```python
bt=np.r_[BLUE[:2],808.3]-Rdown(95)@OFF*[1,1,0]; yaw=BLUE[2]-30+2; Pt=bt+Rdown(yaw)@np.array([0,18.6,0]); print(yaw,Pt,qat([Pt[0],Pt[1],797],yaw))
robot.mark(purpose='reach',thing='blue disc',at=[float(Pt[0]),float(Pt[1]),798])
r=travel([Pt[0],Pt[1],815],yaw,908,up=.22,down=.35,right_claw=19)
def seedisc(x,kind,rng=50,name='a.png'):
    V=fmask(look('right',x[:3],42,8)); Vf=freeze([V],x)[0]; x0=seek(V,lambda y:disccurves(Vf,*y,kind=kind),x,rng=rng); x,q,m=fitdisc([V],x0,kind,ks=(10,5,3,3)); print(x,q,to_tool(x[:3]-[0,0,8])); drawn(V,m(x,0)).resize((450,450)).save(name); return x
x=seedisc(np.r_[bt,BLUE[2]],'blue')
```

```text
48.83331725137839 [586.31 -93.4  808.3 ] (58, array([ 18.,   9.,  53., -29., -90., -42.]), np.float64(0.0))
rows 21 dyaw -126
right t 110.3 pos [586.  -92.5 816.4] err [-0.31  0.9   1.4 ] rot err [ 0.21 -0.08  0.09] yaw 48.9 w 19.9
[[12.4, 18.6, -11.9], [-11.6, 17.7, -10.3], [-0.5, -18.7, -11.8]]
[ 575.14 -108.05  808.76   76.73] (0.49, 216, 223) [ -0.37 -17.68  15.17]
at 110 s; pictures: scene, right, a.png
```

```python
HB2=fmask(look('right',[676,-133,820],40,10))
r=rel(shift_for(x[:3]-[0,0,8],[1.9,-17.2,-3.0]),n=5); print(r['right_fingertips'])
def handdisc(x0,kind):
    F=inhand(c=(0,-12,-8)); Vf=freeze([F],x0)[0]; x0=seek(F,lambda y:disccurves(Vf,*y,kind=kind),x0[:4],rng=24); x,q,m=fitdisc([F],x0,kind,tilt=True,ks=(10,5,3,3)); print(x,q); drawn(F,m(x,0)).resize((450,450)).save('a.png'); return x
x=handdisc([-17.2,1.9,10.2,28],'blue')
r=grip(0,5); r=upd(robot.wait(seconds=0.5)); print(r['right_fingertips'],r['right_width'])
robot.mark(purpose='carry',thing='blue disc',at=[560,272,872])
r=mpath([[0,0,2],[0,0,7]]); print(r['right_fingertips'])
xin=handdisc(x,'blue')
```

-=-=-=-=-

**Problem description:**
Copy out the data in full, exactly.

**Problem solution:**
```python
bt=np.r_[BLUE[:2],808.3]-Rdown(95)@OFF*[1,1,0]; yaw=BLUE[2]-30+2; Pt=bt+Rdown(yaw)@np.array([0,18.6,0]); print(yaw,Pt,qat([Pt[0],Pt[1],797],yaw))
robot.mark(purpose='reach',thing='blue disc',at=[float(Pt[0]),float(Pt[1]),798])
r=travel([Pt[0],Pt[1],815],yaw,908,up=.22,down=.35,right_claw=19)
def seedisc(x,kind,rng=50,name='a.png'):
    V=fmask(look('right',x[:3],42,8)); Vf=freeze([V],x)[0]; x0=seek(V,lambda y:disccurves(Vf,*y,kind=kind),x,rng=rng); x,q,m=fitdisc([V],x0,kind,ks=(10,5,3,3)); print(x,q,to_tool(x[:3]-[0,0,8])); drawn(V,m(x,0)).resize((450,450)).save(name); return x
x=seedisc(np.r_[bt,BLUE[2]],'blue')
```

```text
48.83331725137839 [586.31 -93.4  808.3 ] (58, array([ 18.,   9.,  53., -29., -90., -42.]), np.float64(0.0))
rows 21 dyaw -126
right t 110.3 pos [586.  -92.5 816.4] err [-0.31  0.9   1.4 ] rot err [ 0.21 -0.08  0.09] yaw 48.9 w 19.9
[[12.4, 18.6, -11.9], [-11.6, 17.7, -10.3], [-0.5, -18.7, -11.8]]
[ 575.14 -108.05  808.76   76.73] (0.49, 216, 223) [ -0.37 -17.68  15.17]
at 110 s; pictures: scene, right, a.png
```

```python
HB2=fmask(look('right',[676,-133,820],40,10))
r=rel(shift_for(x[:3]-[0,0,8],[1.9,-17.2,-3.0]),n=5); print(r['right_fingertips'])
def handdisc(x0,kind):
    F=inhand(c=(0,-12,-8)); Vf=freeze([F],x0)[0]; x0=seek(F,lambda y:disccurves(Vf,*y,kind=kind),x0[:4],rng=24); x,q,m=fitdisc([F],x0,kind,tilt=True,ks=(10,5,3,3)); print(x,q); drawn(F,m(x,0)).resize((450,450)).save('a.png'); return x
x=handdisc([-17.2,1.9,10.2,28],'blue')
r=grip(0,5); r=upd(robot.wait(seconds=0.5)); print(r['right_fingertips'],r['right_width'])
robot.mark(purpose='carry',thing='blue disc',at=[560,272,872])
r=mpath([[0,0,2],[0,0,7]]); print(r['right_fingertips'])
xin=handdisc(x,'blue')
```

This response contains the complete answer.